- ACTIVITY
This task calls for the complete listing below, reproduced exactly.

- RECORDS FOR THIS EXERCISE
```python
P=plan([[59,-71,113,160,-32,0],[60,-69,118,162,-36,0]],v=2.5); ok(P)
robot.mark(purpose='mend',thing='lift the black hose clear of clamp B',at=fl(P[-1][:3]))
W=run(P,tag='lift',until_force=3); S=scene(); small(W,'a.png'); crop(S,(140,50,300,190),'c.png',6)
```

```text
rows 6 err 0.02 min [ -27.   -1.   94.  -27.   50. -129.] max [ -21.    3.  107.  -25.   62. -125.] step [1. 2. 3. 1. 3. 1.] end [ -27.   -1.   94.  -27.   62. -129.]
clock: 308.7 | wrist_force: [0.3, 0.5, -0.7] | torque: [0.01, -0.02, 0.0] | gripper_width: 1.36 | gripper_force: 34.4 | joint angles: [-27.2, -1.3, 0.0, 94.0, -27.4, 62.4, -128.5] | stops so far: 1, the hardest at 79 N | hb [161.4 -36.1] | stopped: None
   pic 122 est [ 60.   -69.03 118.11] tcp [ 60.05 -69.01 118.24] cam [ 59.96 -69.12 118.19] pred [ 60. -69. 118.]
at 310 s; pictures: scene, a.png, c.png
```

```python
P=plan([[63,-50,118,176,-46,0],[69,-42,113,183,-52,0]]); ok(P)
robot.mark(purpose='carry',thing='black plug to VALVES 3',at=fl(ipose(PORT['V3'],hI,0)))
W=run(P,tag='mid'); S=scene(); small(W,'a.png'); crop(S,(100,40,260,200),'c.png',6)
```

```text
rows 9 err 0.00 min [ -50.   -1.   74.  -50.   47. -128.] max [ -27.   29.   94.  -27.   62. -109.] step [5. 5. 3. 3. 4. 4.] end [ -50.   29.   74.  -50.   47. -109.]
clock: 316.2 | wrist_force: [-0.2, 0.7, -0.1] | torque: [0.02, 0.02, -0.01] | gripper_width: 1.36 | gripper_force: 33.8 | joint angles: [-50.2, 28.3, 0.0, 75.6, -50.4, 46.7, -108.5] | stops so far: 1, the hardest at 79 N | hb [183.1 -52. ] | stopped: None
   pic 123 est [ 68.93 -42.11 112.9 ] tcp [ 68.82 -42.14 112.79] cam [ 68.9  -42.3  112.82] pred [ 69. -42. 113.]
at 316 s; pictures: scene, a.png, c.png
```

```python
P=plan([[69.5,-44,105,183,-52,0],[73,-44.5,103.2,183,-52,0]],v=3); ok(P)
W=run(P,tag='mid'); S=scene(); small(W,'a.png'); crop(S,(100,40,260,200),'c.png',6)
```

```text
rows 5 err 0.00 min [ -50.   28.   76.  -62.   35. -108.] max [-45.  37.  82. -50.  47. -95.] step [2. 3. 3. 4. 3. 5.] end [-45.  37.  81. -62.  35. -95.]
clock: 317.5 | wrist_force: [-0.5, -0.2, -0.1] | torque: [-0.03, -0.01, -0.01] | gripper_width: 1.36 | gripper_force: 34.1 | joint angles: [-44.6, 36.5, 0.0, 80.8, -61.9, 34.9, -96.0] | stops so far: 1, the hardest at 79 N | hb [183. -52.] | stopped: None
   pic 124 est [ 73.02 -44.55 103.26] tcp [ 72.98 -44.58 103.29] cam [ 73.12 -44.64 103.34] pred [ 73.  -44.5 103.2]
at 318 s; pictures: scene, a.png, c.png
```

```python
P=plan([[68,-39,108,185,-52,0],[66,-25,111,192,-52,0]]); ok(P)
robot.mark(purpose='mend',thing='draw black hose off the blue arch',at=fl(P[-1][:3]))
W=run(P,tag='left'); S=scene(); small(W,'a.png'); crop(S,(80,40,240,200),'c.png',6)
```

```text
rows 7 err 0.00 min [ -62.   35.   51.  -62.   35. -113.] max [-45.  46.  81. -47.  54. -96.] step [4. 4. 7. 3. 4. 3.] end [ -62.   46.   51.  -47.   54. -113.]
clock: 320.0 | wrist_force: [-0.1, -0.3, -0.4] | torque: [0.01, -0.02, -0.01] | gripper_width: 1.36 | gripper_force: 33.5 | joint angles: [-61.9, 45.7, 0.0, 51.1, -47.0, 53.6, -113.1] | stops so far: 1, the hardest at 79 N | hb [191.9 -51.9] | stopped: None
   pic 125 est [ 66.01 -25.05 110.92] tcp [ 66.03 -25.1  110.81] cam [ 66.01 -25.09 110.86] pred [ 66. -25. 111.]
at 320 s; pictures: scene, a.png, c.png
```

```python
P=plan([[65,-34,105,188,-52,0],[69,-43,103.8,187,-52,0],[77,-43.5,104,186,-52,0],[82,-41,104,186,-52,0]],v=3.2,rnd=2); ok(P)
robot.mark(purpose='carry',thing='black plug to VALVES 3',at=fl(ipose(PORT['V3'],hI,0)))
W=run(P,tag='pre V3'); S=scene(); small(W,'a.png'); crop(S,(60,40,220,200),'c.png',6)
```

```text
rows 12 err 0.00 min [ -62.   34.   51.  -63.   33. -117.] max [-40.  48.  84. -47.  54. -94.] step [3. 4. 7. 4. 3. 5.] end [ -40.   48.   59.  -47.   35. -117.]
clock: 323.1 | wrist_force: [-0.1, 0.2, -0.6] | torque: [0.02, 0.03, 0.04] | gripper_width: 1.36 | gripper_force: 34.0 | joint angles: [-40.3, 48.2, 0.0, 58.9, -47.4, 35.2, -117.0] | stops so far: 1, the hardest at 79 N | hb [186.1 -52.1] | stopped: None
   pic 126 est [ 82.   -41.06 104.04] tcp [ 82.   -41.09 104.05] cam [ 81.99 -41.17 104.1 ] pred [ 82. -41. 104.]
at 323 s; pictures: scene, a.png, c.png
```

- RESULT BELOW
```python
P=plan([[59,-71,113,160,-32,0],[60,-69,118,162,-36,0]],v=2.5); ok(P)
robot.mark(purpose='mend',thing='lift the black hose clear of clamp B',at=fl(P[-1][:3]))
W=run(P,tag='lift',until_force=3); S=scene(); small(W,'a.png'); crop(S,(140,50,300,190),'c.png',6)
```

```text
rows 6 err 0.02 min [ -27.   -1.   94.  -27.   50. -129.] max [ -21.    3.  107.  -25.   62. -125.] step [1. 2. 3. 1. 3. 1.] end [ -27.   -1.   94.  -27.   62. -129.]
clock: 308.7 | wrist_force: [0.3, 0.5, -0.7] | torque: [0.01, -0.02, 0.0] | gripper_width: 1.36 | gripper_force: 34.4 | joint angles: [-27.2, -1.3, 0.0, 94.0, -27.4, 62.4, -128.5] | stops so far: 1, the hardest at 79 N | hb [161.4 -36.1] | stopped: None
   pic 122 est [ 60.   -69.03 118.11] tcp [ 60.05 -69.01 118.24] cam [ 59.96 -69.12 118.19] pred [ 60. -69. 118.]
at 310 s; pictures: scene, a.png, c.png
```

```python
P=plan([[63,-50,118,176,-46,0],[69,-42,113,183,-52,0]]); ok(P)
robot.mark(purpose='carry',thing='black plug to VALVES 3',at=fl(ipose(PORT['V3'],hI,0)))
W=run(P,tag='mid'); S=scene(); small(W,'a.png'); crop(S,(100,40,260,200),'c.png',6)
```

```text
rows 9 err 0.00 min [ -50.   -1.   74.  -50.   47. -128.] max [ -27.   29.   94.  -27.   62. -109.] step [5. 5. 3. 3. 4. 4.] end [ -50.   29.   74.  -50.   47. -109.]
clock: 316.2 | wrist_force: [-0.2, 0.7, -0.1] | torque: [0.02, 0.02, -0.01] | gripper_width: 1.36 | gripper_force: 33.8 | joint angles: [-50.2, 28.3, 0.0, 75.6, -50.4, 46.7, -108.5] | stops so far: 1, the hardest at 79 N | hb [183.1 -52. ] | stopped: None
   pic 123 est [ 68.93 -42.11 112.9 ] tcp [ 68.82 -42.14 112.79] cam [ 68.9  -42.3  112.82] pred [ 69. -42. 113.]
at 316 s; pictures: scene, a.png, c.png
```

```python
P=plan([[69.5,-44,105,183,-52,0],[73,-44.5,103.2,183,-52,0]],v=3); ok(P)
W=run(P,tag='mid'); S=scene(); small(W,'a.png'); crop(S,(100,40,260,200),'c.png',6)
```

```text
rows 5 err 0.00 min [ -50.   28.   76.  -62.   35. -108.] max [-45.  37.  82. -50.  47. -95.] step [2. 3. 3. 4. 3. 5.] end [-45.  37.  81. -62.  35. -95.]
clock: 317.5 | wrist_force: [-0.5, -0.2, -0.1] | torque: [-0.03, -0.01, -0.01] | gripper_width: 1.36 | gripper_force: 34.1 | joint angles: [-44.6, 36.5, 0.0, 80.8, -61.9, 34.9, -96.0] | stops so far: 1, the hardest at 79 N | hb [183. -52.] | stopped: None
   pic 124 est [ 73.02 -44.55 103.26] tcp [ 72.98 -44.58 103.29] cam [ 73.12 -44.64 103.34] pred [ 73.  -44.5 103.2]
at 318 s; pictures: scene, a.png, c.png
```

```python
P=plan([[68,-39,108,185,-52,0],[66,-25,111,192,-52,0]]); ok(P)
robot.mark(purpose='mend',thing='draw black hose off the blue arch',at=fl(P[-1][:3]))
W=run(P,tag='left'); S=scene(); small(W,'a.png'); crop(S,(80,40,240,200),'c.png',6)
```

```text
rows 7 err 0.00 min [ -62.   35.   51.  -62.   35. -113.] max [-45.  46.  81. -47.  54. -96.] step [4. 4. 7. 3. 4. 3.] end [ -62.   46.   51.  -47.   54. -113.]
clock: 320.0 | wrist_force: [-0.1, -0.3, -0.4] | torque: [0.01, -0.02, -0.01] | gripper_width: 1.36 | gripper_force: 33.5 | joint angles: [-61.9, 45.7, 0.0, 51.1, -47.0, 53.6, -113.1] | stops so far: 1, the hardest at 79 N | hb [191.9 -51.9] | stopped: None
   pic 125 est [ 66.01 -25.05 110.92] tcp [ 66.03 -25.1  110.81] cam [ 66.01 -25.09 110.86] pred [ 66. -25. 111.]
at 320 s; pictures: scene, a.png, c.png
```

```python
P=plan([[65,-34,105,188,-52,0],[69,-43,103.8,187,-52,0],[77,-43.5,104,186,-52,0],[82,-41,104,186,-52,0]],v=3.2,rnd=2); ok(P)
robot.mark(purpose='carry',thing='black plug to VALVES 3',at=fl(ipose(PORT['V3'],hI,0)))
W=run(P,tag='pre V3'); S=scene(); small(W,'a.png'); crop(S,(60,40,220,200),'c.png',6)
```

```text
rows 12 err 0.00 min [ -62.   34.   51.  -63.   33. -117.] max [-40.  48.  84. -47.  54. -94.] step [3. 4. 7. 4. 3. 5.] end [ -40.   48.   59.  -47.   35. -117.]
clock: 323.1 | wrist_force: [-0.1, 0.2, -0.6] | torque: [0.02, 0.03, 0.04] | gripper_width: 1.36 | gripper_force: 34.0 | joint angles: [-40.3, 48.2, 0.0, 58.9, -47.4, 35.2, -117.0] | stops so far: 1, the hardest at 79 N | hb [186.1 -52.1] | stopped: None
   pic 126 est [ 82.   -41.06 104.04] tcp [ 82.   -41.09 104.05] cam [ 81.99 -41.17 104.1 ] pred [ 82. -41. 104.]
at 323 s; pictures: scene, a.png, c.png
```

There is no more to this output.